Many presentations explored new and different types of AI-empowered digital platforms and tools and their potential for optimizing healthcare through efficient decentralization. New medical devices, for example, are becoming increasingly more intelligent and connected, to more conveniently deliver optimized healthcare services, with their specific functions integrated with an IT platform and aggregated through the Internet of Medical Things (IoMT). Although major challenges remain to achieve total optimization, AI-powered document authoring systems covering end-to-end documentation needs in pharmaceutical R&D are also attracting great attention. It is critical to take every opportunity to promote connectivity is as the key component in addressing these and related challenges.

Human Factors

This Symposium also convened experts from medical economics, industry, academia, and government, for serious and ambitious discussion of the role people will play in the era of new technology. Results of a questionnaire showed that many Symposium participants want to overcome the gridlock of their current labor-intensive R&D models by moving into more “patient-centric” models enabled by technology. It was concluded that it is important to not only re-affirm the primary role of people connected by technology but also to define it (i.e., how to use a tool, important things to do and to NOT do, etc.) to further demonstrate and drive creativity and harmonization.
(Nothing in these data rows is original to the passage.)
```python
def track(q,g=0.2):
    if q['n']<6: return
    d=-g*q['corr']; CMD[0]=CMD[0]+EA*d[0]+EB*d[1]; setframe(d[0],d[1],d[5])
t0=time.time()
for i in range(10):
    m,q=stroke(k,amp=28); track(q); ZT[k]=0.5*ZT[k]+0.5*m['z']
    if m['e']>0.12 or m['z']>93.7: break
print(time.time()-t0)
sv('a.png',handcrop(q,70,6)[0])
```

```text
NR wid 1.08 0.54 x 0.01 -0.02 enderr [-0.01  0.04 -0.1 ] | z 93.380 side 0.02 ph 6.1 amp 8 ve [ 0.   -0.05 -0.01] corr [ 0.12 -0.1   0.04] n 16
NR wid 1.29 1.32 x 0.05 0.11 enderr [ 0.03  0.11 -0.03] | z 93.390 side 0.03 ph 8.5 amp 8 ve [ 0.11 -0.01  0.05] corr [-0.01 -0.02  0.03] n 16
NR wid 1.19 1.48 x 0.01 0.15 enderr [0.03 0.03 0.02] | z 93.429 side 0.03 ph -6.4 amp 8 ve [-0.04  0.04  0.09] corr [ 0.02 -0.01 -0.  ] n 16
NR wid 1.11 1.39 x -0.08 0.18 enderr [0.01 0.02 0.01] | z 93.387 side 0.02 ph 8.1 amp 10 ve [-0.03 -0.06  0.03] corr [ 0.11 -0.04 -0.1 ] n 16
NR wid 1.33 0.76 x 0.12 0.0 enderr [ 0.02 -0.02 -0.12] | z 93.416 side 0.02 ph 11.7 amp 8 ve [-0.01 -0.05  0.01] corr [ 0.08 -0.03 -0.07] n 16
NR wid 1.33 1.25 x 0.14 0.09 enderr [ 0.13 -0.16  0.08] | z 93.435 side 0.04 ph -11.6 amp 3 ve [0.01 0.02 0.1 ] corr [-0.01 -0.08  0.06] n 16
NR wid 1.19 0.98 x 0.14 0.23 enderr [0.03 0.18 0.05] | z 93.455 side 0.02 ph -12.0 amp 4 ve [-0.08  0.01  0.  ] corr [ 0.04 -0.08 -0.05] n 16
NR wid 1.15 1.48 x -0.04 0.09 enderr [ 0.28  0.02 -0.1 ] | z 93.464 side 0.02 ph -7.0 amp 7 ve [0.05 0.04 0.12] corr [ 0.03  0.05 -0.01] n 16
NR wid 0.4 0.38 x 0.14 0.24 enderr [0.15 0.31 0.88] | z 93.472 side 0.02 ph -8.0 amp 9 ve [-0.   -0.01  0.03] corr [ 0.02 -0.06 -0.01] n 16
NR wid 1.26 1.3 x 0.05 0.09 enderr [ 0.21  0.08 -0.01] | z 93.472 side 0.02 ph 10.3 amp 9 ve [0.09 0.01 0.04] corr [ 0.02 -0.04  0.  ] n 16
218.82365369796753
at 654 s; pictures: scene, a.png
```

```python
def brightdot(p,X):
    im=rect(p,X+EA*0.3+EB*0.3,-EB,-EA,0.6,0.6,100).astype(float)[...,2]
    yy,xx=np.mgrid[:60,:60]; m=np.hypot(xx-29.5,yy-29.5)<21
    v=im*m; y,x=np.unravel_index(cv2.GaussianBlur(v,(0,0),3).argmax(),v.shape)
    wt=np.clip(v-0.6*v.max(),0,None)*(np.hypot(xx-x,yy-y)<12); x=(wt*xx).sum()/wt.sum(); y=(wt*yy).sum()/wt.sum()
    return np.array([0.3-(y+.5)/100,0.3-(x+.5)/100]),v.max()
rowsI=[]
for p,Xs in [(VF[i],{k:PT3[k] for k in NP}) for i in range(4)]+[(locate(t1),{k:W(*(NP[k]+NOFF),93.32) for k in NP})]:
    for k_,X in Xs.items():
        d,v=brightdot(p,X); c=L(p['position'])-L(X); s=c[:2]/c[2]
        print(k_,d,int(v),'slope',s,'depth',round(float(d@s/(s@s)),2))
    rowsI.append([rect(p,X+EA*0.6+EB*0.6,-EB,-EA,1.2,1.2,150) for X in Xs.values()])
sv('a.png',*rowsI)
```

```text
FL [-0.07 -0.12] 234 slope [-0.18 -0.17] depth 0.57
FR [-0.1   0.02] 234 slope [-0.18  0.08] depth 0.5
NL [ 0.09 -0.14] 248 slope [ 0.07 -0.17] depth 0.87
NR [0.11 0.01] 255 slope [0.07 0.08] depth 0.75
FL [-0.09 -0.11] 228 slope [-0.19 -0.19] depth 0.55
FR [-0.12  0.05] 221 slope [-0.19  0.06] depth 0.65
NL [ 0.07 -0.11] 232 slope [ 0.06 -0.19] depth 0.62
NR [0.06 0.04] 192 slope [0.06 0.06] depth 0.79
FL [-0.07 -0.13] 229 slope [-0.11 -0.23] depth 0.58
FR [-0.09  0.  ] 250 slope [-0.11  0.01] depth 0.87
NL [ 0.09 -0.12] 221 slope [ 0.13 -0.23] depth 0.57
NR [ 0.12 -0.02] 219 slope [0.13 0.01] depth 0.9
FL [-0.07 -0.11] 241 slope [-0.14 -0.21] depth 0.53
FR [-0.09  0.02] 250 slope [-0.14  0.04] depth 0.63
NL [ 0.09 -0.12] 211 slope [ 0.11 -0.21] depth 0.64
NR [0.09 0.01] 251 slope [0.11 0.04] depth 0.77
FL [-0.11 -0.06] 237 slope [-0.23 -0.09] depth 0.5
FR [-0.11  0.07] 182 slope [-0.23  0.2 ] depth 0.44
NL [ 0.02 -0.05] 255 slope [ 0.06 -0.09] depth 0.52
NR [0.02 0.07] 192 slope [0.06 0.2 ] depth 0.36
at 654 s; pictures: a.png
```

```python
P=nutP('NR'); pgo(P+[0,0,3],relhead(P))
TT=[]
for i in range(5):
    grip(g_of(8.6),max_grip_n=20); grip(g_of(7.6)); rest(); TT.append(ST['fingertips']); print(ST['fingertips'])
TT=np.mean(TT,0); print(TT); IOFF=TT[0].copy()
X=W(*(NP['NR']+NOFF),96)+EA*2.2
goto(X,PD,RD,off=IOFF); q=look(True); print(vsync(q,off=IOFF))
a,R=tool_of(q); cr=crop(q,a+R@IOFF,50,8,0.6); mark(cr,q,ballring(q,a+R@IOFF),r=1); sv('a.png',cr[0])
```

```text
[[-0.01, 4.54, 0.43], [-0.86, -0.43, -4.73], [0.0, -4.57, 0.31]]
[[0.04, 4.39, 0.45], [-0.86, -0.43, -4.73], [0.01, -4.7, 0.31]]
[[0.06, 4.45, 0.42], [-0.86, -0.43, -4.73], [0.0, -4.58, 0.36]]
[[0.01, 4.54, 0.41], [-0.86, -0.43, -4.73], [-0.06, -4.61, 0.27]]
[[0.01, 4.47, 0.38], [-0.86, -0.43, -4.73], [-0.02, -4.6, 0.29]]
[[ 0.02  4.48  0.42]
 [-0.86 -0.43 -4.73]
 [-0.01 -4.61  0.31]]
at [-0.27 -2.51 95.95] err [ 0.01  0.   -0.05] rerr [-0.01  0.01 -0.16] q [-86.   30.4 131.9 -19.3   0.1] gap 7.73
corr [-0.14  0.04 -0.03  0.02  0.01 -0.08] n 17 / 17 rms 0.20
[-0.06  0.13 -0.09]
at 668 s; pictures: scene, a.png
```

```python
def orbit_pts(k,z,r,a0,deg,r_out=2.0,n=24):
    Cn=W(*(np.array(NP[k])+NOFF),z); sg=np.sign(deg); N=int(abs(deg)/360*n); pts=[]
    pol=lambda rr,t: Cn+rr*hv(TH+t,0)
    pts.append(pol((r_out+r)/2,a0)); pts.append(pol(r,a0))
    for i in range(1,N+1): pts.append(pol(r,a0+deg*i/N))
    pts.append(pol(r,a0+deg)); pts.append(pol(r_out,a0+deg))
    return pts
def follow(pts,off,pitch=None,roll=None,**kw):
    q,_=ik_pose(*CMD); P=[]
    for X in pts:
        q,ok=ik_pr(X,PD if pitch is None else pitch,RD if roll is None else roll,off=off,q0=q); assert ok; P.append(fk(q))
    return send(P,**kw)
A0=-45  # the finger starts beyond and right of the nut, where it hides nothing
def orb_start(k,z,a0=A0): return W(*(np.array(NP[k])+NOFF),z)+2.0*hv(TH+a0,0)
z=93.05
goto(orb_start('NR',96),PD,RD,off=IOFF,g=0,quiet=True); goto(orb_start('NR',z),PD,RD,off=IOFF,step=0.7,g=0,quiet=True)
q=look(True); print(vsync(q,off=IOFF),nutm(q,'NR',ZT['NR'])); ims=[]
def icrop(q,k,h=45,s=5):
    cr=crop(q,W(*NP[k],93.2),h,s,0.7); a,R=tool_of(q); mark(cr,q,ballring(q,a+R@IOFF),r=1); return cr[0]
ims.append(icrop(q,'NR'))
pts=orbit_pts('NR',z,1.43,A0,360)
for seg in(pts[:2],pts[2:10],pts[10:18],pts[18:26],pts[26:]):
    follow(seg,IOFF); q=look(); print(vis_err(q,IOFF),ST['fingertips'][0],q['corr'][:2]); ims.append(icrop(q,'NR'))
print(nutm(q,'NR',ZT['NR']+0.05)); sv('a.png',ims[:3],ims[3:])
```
Rapid improvement in the culture of healthcare in Japan will be difficult to achieve and is work that will consume time and energy. Educational and other systems have promoted and firmly established many aspects of this culture. Japan presents unique cultural constraints and challenges to technology-enabled innovation, such as the “functional silo” workplace mentality, multiple layers of bureaucratic decisions, and educational and healthcare systems in which students and patients play more passive than active roles. Technology that increases connectivity between these persons can help overcome many of these constraints.

Finding the potential of innovation through technology and connectivity is not only for one great leader. This great work should be shared and leveraged by a great many people. We can all do better, and be better prepared, for this new era in technology.